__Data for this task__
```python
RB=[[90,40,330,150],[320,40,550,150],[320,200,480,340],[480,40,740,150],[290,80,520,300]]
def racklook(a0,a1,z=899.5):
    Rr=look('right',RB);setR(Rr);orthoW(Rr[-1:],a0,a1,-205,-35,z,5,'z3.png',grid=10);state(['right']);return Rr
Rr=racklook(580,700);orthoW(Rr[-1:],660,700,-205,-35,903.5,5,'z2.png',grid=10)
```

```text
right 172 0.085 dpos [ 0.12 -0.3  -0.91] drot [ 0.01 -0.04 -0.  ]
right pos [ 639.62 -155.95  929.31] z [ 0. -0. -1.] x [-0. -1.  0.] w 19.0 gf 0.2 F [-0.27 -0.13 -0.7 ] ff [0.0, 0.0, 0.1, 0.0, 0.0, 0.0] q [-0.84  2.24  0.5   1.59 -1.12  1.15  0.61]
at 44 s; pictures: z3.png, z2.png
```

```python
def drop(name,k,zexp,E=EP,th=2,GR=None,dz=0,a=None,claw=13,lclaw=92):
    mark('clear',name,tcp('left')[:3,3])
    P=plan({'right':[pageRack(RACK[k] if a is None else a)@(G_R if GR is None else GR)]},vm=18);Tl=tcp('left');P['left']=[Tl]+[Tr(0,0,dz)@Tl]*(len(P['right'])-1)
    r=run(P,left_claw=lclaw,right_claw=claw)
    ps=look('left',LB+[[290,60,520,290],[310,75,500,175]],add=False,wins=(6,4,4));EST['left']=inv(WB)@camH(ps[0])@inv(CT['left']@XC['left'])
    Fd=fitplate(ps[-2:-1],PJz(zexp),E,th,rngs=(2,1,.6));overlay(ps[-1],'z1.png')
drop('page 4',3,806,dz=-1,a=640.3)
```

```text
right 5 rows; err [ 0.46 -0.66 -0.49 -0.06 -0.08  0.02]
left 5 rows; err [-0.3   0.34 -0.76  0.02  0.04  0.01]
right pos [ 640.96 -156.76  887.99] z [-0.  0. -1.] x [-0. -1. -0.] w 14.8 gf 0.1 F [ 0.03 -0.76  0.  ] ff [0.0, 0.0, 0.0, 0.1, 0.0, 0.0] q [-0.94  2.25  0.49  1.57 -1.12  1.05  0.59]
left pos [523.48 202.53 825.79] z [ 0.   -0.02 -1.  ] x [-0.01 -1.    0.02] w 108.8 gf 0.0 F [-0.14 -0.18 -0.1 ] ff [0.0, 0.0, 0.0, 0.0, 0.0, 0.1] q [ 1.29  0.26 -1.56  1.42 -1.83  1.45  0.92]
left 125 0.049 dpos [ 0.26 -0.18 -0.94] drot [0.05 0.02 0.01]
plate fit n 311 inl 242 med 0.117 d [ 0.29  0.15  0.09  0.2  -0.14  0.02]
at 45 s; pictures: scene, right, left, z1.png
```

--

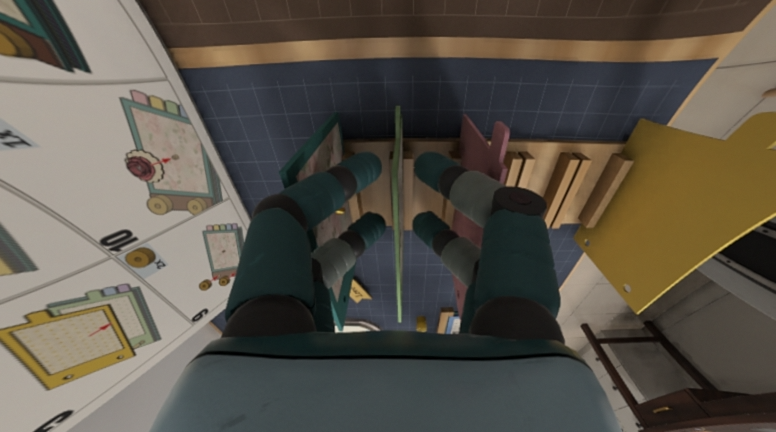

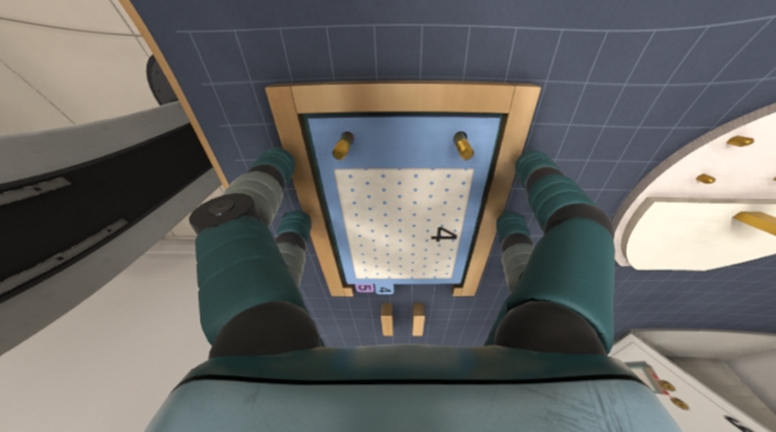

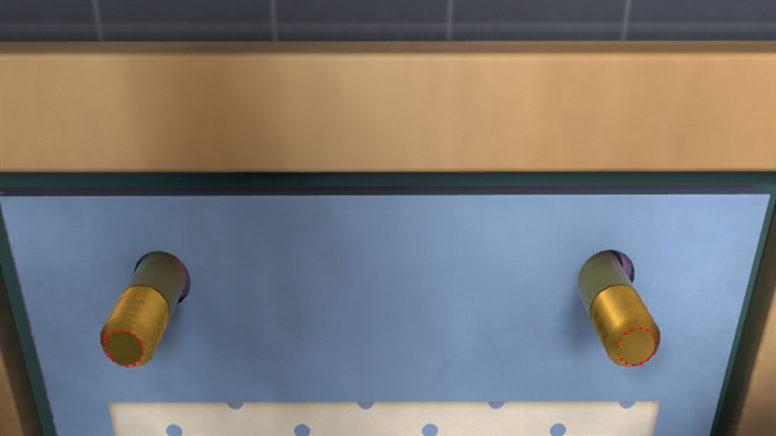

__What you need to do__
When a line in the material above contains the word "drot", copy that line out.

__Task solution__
right 172 0.085 dpos [ 0.12 -0.3  -0.91] drot [ 0.01 -0.04 -0.  ]
left 125 0.049 dpos [ 0.26 -0.18 -0.94] drot [0.05 0.02 0.01]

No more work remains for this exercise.